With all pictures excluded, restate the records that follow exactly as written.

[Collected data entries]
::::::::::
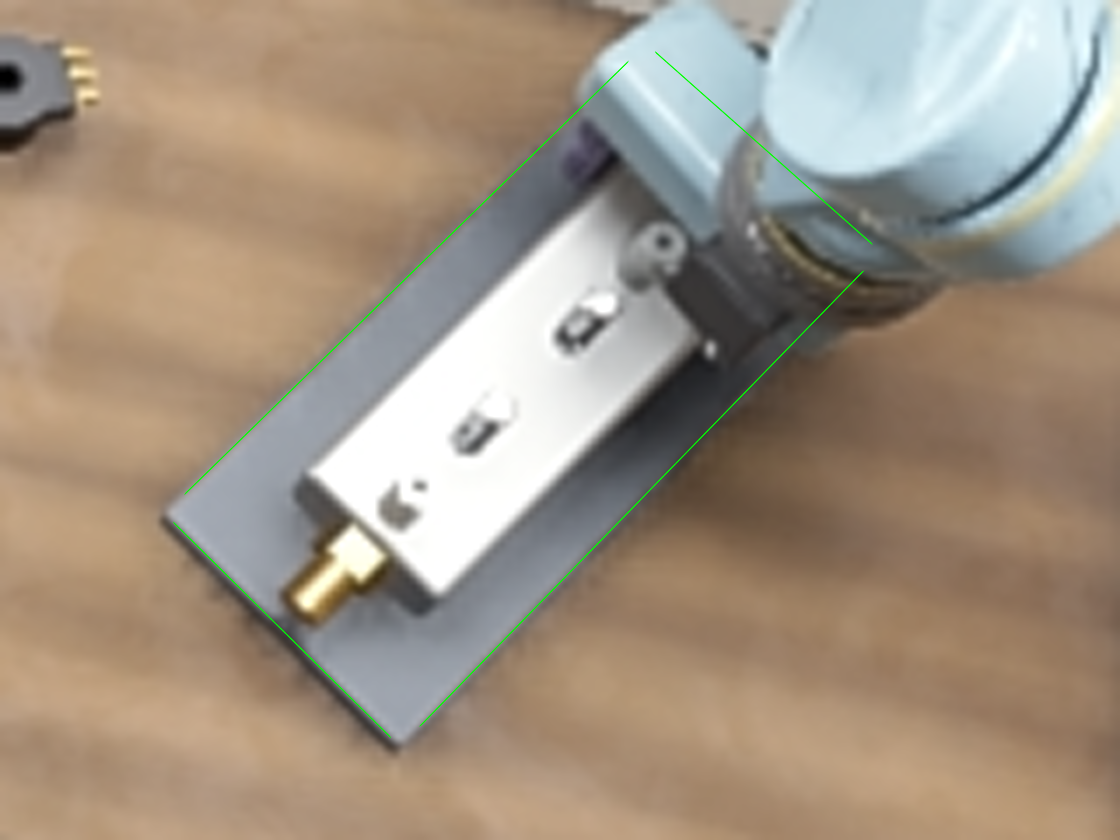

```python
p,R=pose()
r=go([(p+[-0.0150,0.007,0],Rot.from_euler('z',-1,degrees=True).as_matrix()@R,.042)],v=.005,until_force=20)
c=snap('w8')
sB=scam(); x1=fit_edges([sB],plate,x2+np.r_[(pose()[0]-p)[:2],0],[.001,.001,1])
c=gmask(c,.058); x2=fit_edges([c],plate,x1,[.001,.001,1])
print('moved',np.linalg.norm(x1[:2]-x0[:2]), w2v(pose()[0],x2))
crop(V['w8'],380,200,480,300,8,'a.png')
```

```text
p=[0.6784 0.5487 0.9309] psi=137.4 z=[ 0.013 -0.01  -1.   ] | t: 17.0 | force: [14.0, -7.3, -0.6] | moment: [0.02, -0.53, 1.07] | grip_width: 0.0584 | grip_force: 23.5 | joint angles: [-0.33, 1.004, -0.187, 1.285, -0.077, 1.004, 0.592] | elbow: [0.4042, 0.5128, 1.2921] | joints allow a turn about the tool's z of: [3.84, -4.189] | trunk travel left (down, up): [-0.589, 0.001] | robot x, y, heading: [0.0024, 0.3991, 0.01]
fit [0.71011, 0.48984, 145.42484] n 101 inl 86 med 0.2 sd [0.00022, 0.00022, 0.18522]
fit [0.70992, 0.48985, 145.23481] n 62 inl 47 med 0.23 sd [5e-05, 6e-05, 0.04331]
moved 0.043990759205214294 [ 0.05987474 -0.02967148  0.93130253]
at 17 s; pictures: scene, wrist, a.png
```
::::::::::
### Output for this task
```python
p,R=pose()
r=go([(p+[-0.0150,0.007,0],Rot.from_euler('z',-1,degrees=True).as_matrix()@R,.042)],v=.005,until_force=20)
c=snap('w8')
sB=scam(); x1=fit_edges([sB],plate,x2+np.r_[(pose()[0]-p)[:2],0],[.001,.001,1])
c=gmask(c,.058); x2=fit_edges([c],plate,x1,[.001,.001,1])
print('moved',np.linalg.norm(x1[:2]-x0[:2]), w2v(pose()[0],x2))
crop(V['w8'],380,200,480,300,8,'a.png')
```

```text
p=[0.6784 0.5487 0.9309] psi=137.4 z=[ 0.013 -0.01  -1.   ] | t: 17.0 | force: [14.0, -7.3, -0.6] | moment: [0.02, -0.53, 1.07] | grip_width: 0.0584 | grip_force: 23.5 | joint angles: [-0.33, 1.004, -0.187, 1.285, -0.077, 1.004, 0.592] | elbow: [0.4042, 0.5128, 1.2921] | joints allow a turn about the tool's z of: [3.84, -4.189] | trunk travel left (down, up): [-0.589, 0.001] | robot x, y, heading: [0.0024, 0.3991, 0.01]
fit [0.71011, 0.48984, 145.42484] n 101 inl 86 med 0.2 sd [0.00022, 0.00022, 0.18522]
fit [0.70992, 0.48985, 145.23481] n 62 inl 47 med 0.23 sd [5e-05, 6e-05, 0.04331]
moved 0.043990759205214294 [ 0.05987474 -0.02967148  0.93130253]
at 17 s; pictures: scene, wrist, a.png
```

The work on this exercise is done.